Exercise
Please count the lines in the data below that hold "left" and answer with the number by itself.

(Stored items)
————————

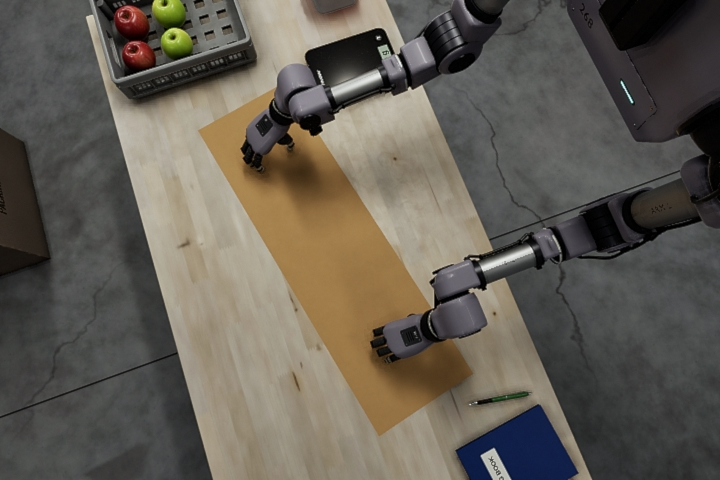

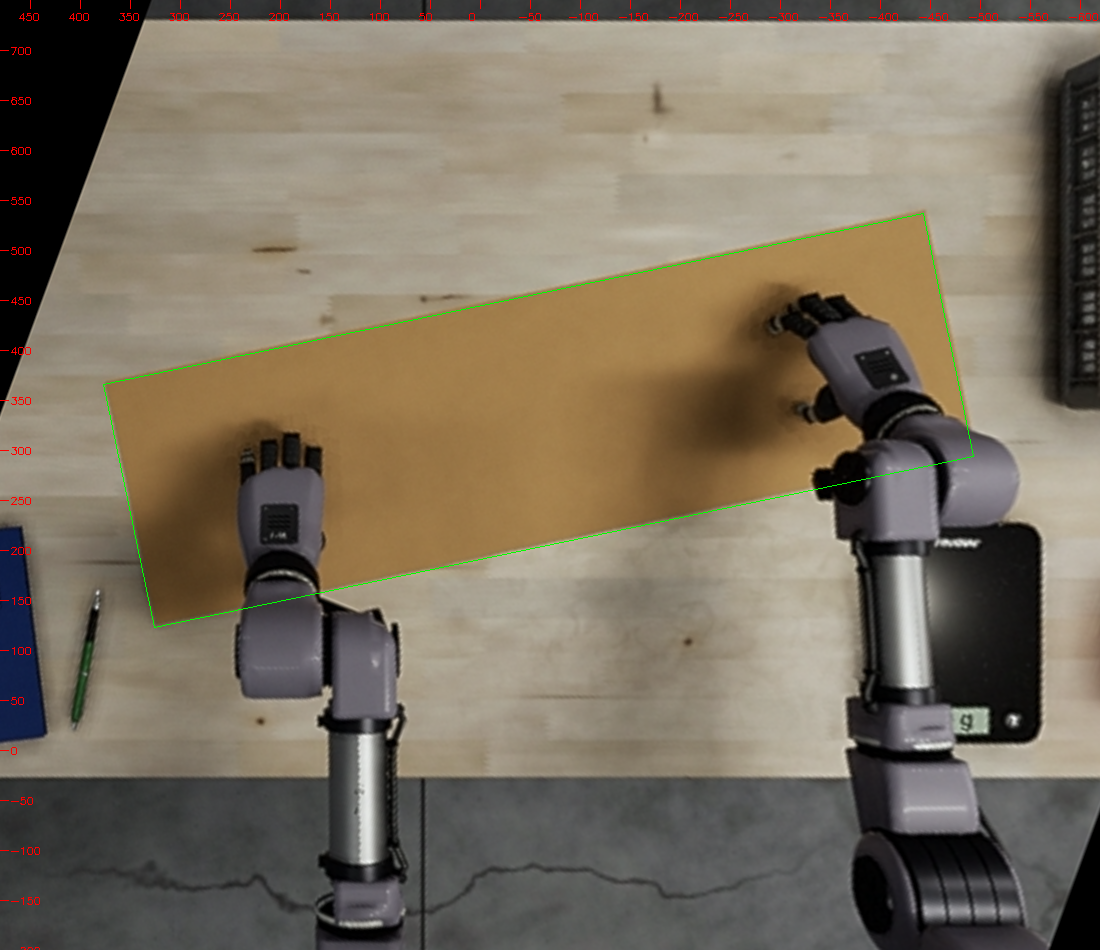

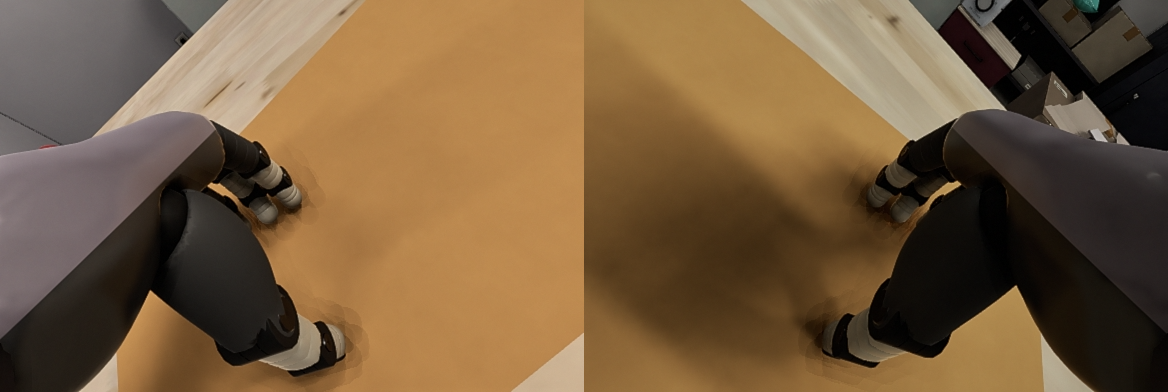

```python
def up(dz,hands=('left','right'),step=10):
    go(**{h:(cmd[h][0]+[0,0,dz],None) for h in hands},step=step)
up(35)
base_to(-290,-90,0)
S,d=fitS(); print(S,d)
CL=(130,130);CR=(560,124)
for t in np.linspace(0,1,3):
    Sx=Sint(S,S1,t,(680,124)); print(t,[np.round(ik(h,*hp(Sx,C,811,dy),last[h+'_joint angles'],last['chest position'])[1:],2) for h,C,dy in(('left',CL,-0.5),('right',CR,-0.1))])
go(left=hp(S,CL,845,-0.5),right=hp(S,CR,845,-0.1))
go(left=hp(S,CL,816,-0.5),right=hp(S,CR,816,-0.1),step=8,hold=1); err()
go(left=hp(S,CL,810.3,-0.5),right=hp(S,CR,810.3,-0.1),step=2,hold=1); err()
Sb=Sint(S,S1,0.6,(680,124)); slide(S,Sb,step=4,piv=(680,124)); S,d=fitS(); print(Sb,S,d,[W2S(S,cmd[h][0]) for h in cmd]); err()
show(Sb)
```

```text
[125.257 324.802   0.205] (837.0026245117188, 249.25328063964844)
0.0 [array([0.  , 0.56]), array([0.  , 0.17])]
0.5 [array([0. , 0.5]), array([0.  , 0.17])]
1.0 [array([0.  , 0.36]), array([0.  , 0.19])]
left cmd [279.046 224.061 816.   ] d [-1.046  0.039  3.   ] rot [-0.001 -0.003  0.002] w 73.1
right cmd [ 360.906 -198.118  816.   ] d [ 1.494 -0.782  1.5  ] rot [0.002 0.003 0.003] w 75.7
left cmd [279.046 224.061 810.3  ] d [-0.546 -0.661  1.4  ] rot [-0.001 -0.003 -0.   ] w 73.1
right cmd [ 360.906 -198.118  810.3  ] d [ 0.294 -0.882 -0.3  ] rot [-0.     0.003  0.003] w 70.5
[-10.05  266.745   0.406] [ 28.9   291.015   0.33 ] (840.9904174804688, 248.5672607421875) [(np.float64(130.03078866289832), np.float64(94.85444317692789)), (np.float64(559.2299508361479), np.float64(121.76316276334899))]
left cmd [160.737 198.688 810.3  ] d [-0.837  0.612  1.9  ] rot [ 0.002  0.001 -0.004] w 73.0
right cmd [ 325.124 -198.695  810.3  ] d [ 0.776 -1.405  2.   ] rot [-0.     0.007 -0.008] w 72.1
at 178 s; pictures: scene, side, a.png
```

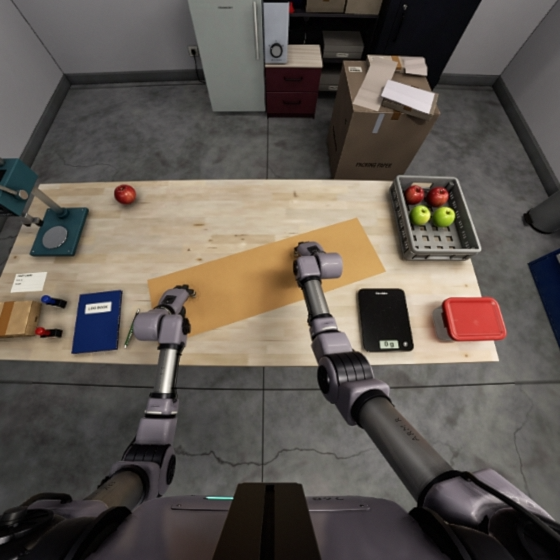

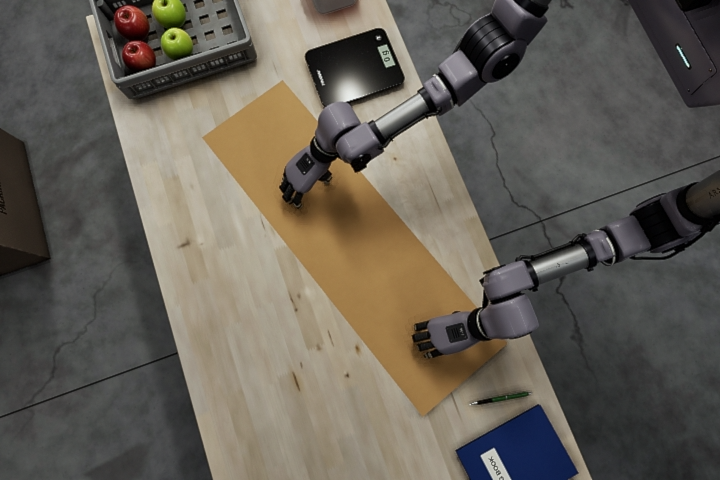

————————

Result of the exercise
8